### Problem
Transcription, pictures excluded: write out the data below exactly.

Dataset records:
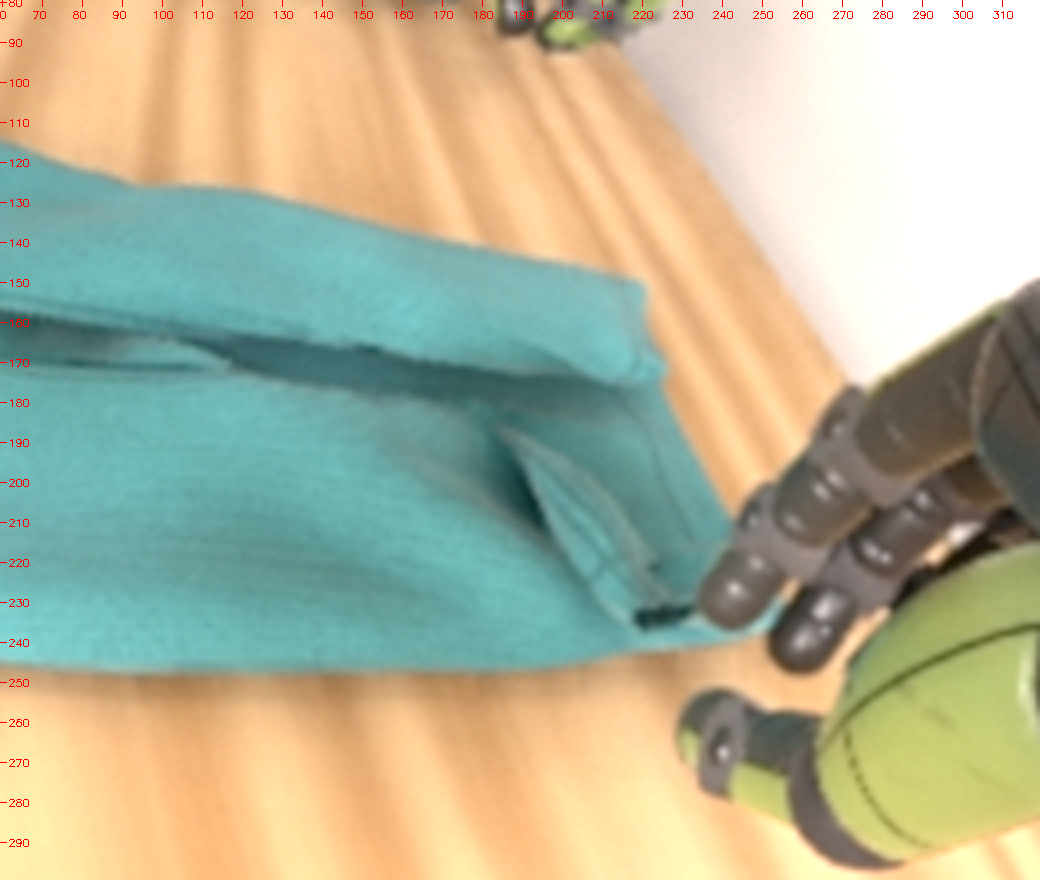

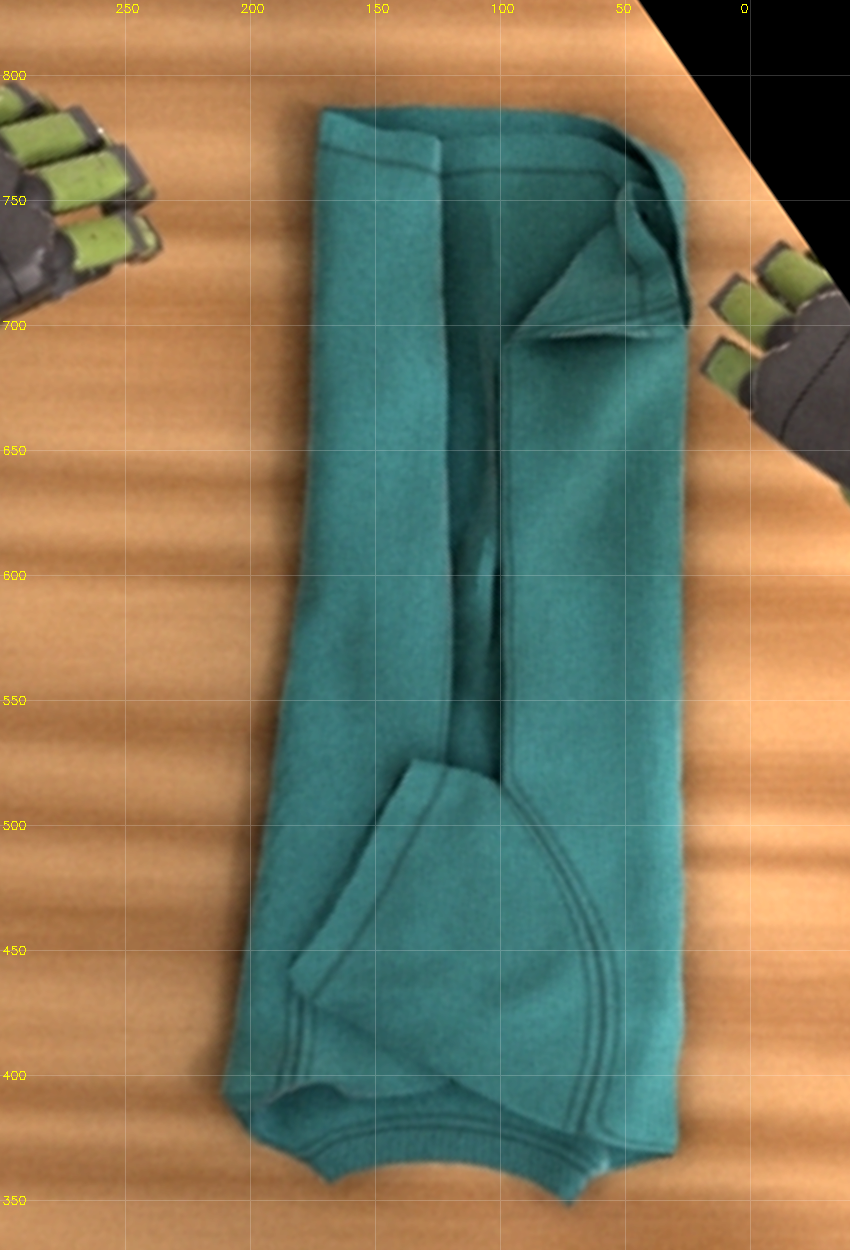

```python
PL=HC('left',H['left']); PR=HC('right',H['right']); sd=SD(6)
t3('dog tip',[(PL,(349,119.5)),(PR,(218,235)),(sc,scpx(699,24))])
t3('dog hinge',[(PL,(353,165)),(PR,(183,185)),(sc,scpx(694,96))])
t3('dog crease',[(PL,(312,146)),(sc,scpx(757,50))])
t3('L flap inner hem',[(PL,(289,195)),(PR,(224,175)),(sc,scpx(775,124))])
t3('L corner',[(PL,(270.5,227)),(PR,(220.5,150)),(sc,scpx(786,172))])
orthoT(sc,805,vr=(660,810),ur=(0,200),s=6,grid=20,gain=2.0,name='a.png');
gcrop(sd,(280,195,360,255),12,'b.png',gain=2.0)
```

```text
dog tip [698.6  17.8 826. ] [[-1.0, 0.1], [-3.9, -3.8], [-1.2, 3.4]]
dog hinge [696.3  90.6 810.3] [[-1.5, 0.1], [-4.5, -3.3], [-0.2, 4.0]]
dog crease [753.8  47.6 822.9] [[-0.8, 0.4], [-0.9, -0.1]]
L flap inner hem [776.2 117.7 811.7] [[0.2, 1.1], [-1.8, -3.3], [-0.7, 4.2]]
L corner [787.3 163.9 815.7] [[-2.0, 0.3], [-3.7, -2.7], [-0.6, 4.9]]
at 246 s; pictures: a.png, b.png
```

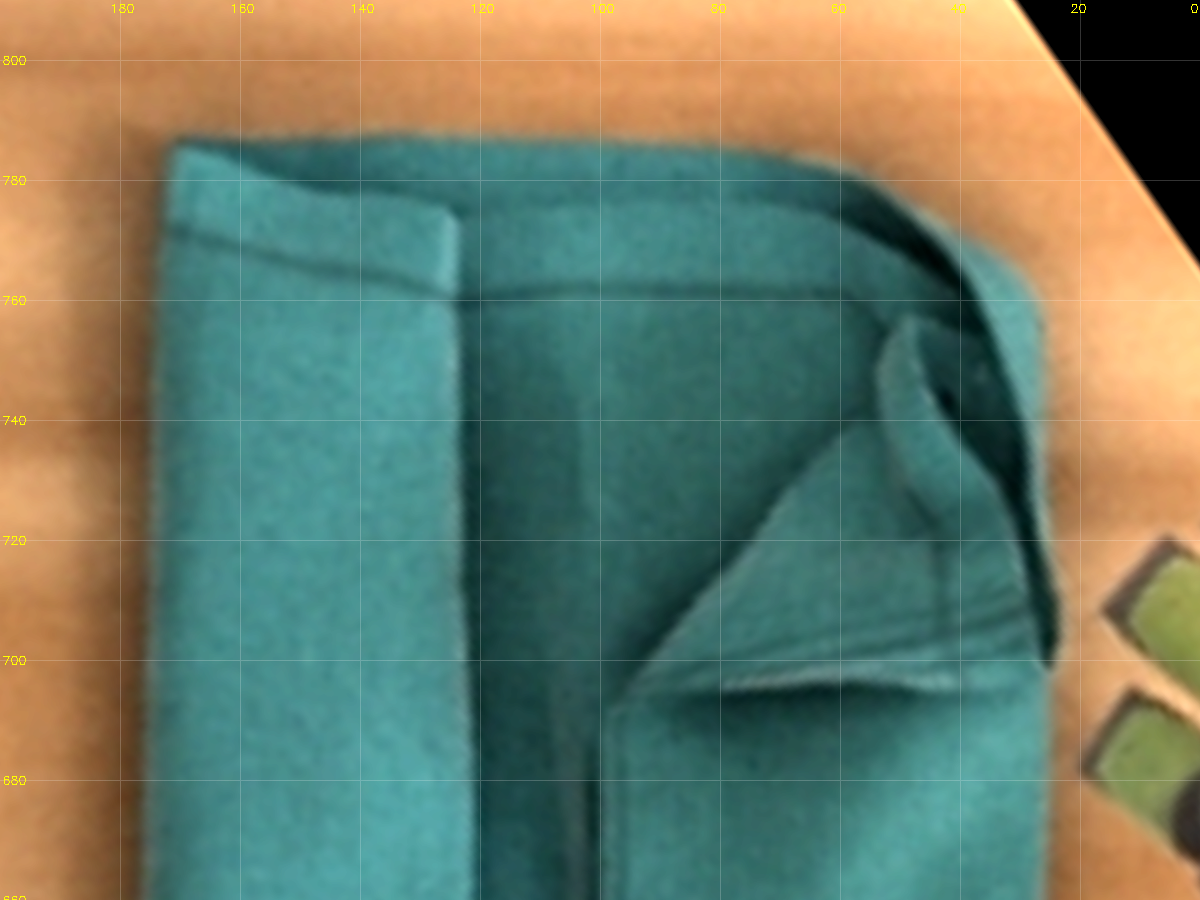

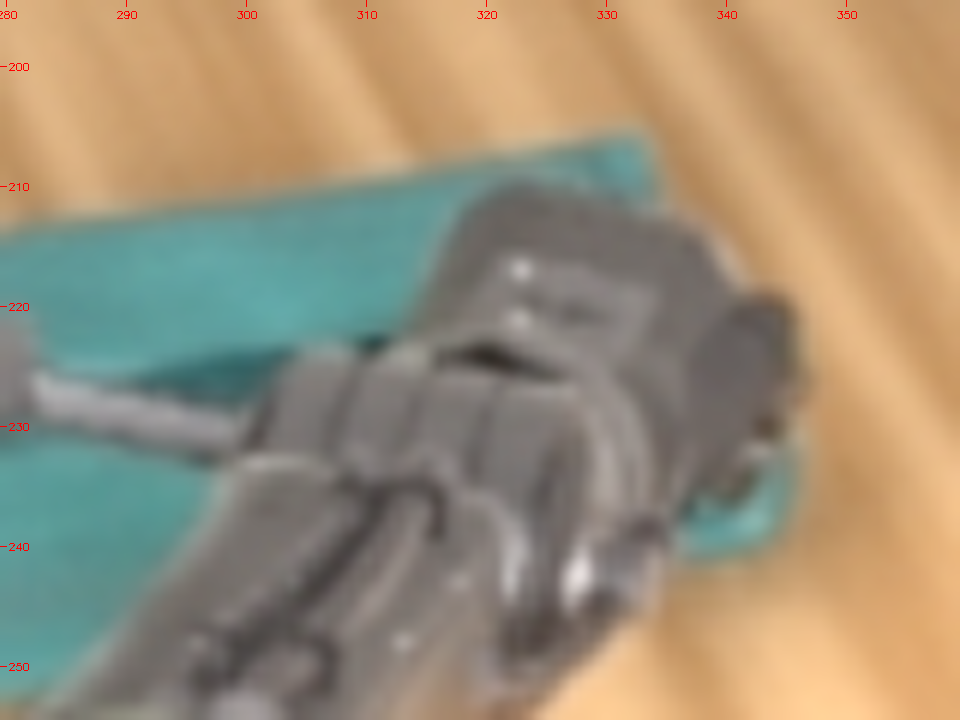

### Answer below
```python
PL=HC('left',H['left']); PR=HC('right',H['right']); sd=SD(6)
t3('dog tip',[(PL,(349,119.5)),(PR,(218,235)),(sc,scpx(699,24))])
t3('dog hinge',[(PL,(353,165)),(PR,(183,185)),(sc,scpx(694,96))])
t3('dog crease',[(PL,(312,146)),(sc,scpx(757,50))])
t3('L flap inner hem',[(PL,(289,195)),(PR,(224,175)),(sc,scpx(775,124))])
t3('L corner',[(PL,(270.5,227)),(PR,(220.5,150)),(sc,scpx(786,172))])
orthoT(sc,805,vr=(660,810),ur=(0,200),s=6,grid=20,gain=2.0,name='a.png');
gcrop(sd,(280,195,360,255),12,'b.png',gain=2.0)
```

```text
dog tip [698.6  17.8 826. ] [[-1.0, 0.1], [-3.9, -3.8], [-1.2, 3.4]]
dog hinge [696.3  90.6 810.3] [[-1.5, 0.1], [-4.5, -3.3], [-0.2, 4.0]]
dog crease [753.8  47.6 822.9] [[-0.8, 0.4], [-0.9, -0.1]]
L flap inner hem [776.2 117.7 811.7] [[0.2, 1.1], [-1.8, -3.3], [-0.7, 4.2]]
L corner [787.3 163.9 815.7] [[-2.0, 0.3], [-3.7, -2.7], [-0.6, 4.9]]
at 246 s; pictures: a.png, b.png
```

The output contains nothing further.